The overrepresentation of black families in the poorest strata of society is the outcome of history—namely, specific forms of capitalist exploitation for which racism provided ideological justification, including slavery and sharecropping. Historically, African Americans have suffered from horrendous forms of prejudice and discrimination, with many pushed into the most oppressed layers of the population as a consequence. But the origins of racism do not lie in the “DNA” of white people, as is claimed by the N ew Y ork Times 1619 Project, but in capitalism. The capitalist class foments divisions among workers in order to exercise its rule. All those who insist that the racial wealth gap, not the class gap, is most important division in society do the same.

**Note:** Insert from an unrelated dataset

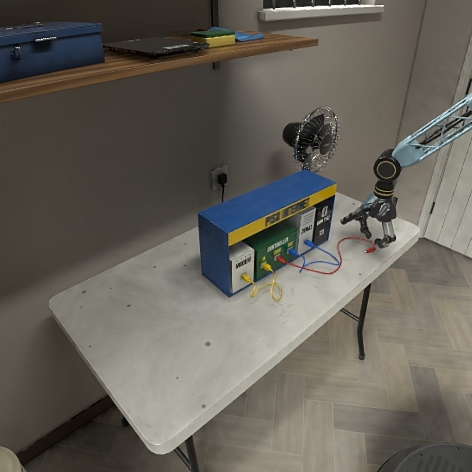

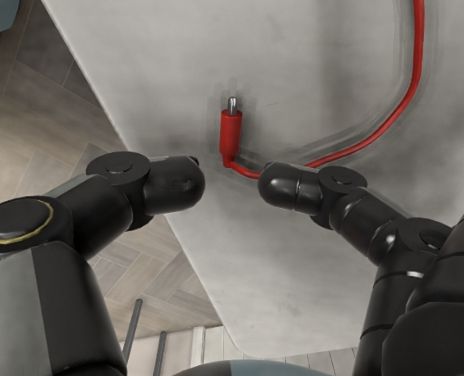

The dire conditions facing masses of black workers today arise out of a sweeping assault on living standards that started in the 1960s and 1970s and was overseen by both Democrats and Republicans, black and white. The advances of the civil rights movement and mass entry of African Americans into industrial work in northern cities during the post-World War II era had just begun to lift sections of that population out of the extreme poverty and oppression of the Jim Crow era. For a short time, some black workers began to share in the rising living standards of the American working class, experiencing modest gains that were won through hard-fought class battles. But the weakening global position of American capitalism led the US ruling class to determine that such concessions were intolerable. While the South, where many blacks lived, remained poor, deindustrialization hammered northern city after city, such as Chicago, Detroit, Milwaukee, Buffalo, Pittsburgh, St. Louis, and Cleveland, which were home to millions of blacks. African American workers shared the fate of their class as a whole: job losses, wage cuts, collapsing property values, the destruction of whole communities.

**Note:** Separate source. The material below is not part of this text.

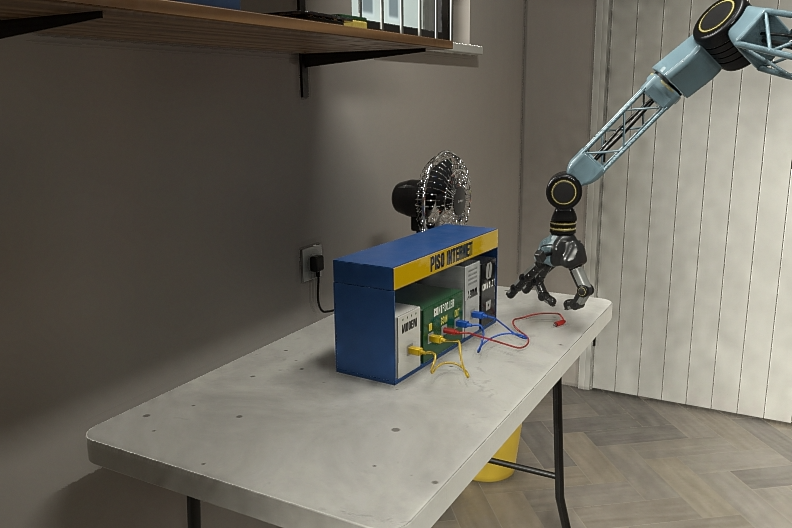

But a narrow layer, including a black elite, shared in the spoils of the wreckage. In the 1970s, as the assault on the working class intensified, affirmative action, “black capitalism,” and “black power” in the form of black mayors, police chiefs, and school boards were part of the thin gruel dished out to the residents of America’s hollowed-out cities. They did nothing for the overwhelming majority of the African American population, but a great deal for a small few. The obsession with the racial wealth gap is intended to obscure these class realities, hide this history, and drown class anger in a toxic swamp of racial hatred.

Social scientists expend incredible effort to suppress the reality of social class. Unlike race, class is not a scientifically false category. It arises objectively from control over the means of production. There are those who own great wealth and those who labor to produce it. But in contemporary American sociology, class is, at best, of tertiary interest, important to the allegedly more decisive categories of “race, gender, and sexuality” only as it “intersects” with them. More often it is treated as essentially meaningless.

Trotsky once explained that behind every social categorization is a political prognosis. Those that insist that universal “white privilege” is the cornerstone of modern American reality demand more racial “equity.” In doing so, they reveal more than they intend to. In the original meaning of the term, to have “equity” means to own stocks. Indeed, this is what they are after. It is to be achieved by impoverishing a section of the white population, ensuring that poor blacks stay poor, and growing the share of total wealth that goes to the African American population at the top. Class inequality is not only to remain untouched, it is to be defended, deepened, and expanded.